A great majority of Americans face a constant struggle to stay one step ahead of mounting medical debt. Medical crises contribute to approximately half of all home foreclosure filings. According to a study conducted by researchers at Harvard University, 50 percent of all bankruptcy filings in 2004 were partly the result of medical expenses; 68 percent of those who filed for bankruptcy actually had health insurance, but found that insurance inadequate to cover their bills.

Even as skyrocketing healthcare prices are bankrupting millions of Americans, however, the earnings of private health insurance firms are rising. In most areas of the country, the insurance market is dominated by one or two large providers. Rather than bargaining for lower rates, large insurer conglomerates are transferring the higher prices charged by hospitals to patients and padding their profits. Between 1999 and 2008, as premiums increased 117 percent for families, the profits of the top ten insurance companies grew by approximately 1,000 percent. During the same period, insurers merged more than 400 times, but employee premiums increased “nearly eight times faster than average U.S. incomes.”

Large insurers have little incentive to bargain for lower prices, and smaller insurers do not compete on premiums to gain market share. Instead, they “follow the pricing of the dominant insurer” and compete on risk. As the Urban Institute has pointed out, “competition in insurance markets is often about getting the lowest risk enrollees as opposed to competing on price and the efficient delivery of care.”

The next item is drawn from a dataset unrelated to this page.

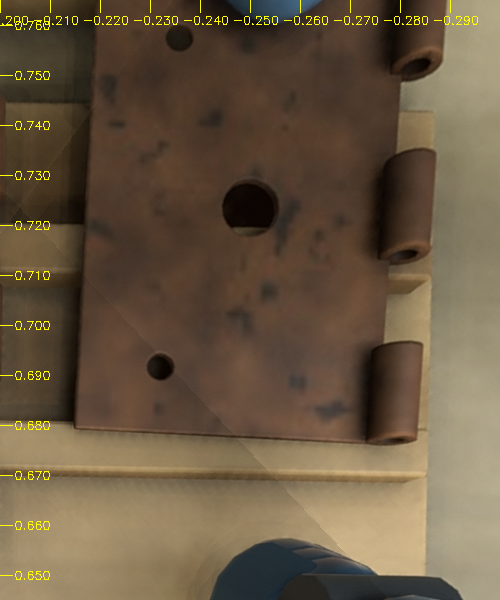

For real health care reform we must restore competition into health markets and reorient business model toward quality of care. A healthcare reform initiative that includes a public health insurance option (like Medicare) would permit individuals who do not receive coverage through an employer to choose from a menu of private and public coverage options. Enrollees would pay a subsidized premium (should they qualify for a government subsidy) and receive the coverage of their choice. The new public health plan would negotiate with hospitals and doctors for the best healthcare prices. Costs would be set through a process of competitive bidding in which all of the different healthcare plans (public and private) would participate to provide standard benefits.

The new plan would also use its inherent advantages to do what private insurers have only promised: control costs over the long term. Unlike private companies—which typically spend between 20 and 50 percent of healthcare dollars on expenses such as administration, executive salaries, advertising, and shareholder return on equity—Medicare has low administrative overhead and the ability to bargain for volume discounts, just as the new public plan would have.

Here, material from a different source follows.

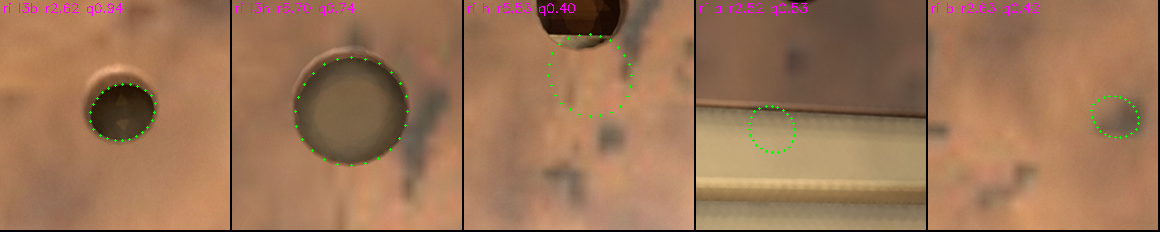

A public health insurance option could use its ability to negotiate for lower prices and volume purchasing capacity to muscle private insurers into lowering their administrative spending and using more healthcare dollars to provide actual healthcare. This kind of reform could reduce projected healthcare costs by about $2 trillion over 11 years. It could lower premiums by 20 percent on average, simplify the medical billing process (thus pleasing doctors and patients alike), and allow small businesses to finally enroll their employees into a health insurance program that provides comprehensive health benefits.

The American people have made it clear that they want change. Republicans in Congress now have the opportunity to be on the right side of history in the healthcare reform debate. It’s time to abandon the false rhetoric of the right-wing and the scare tactics of the insurance companies desperate to hold on to their profits and do what’s right for America.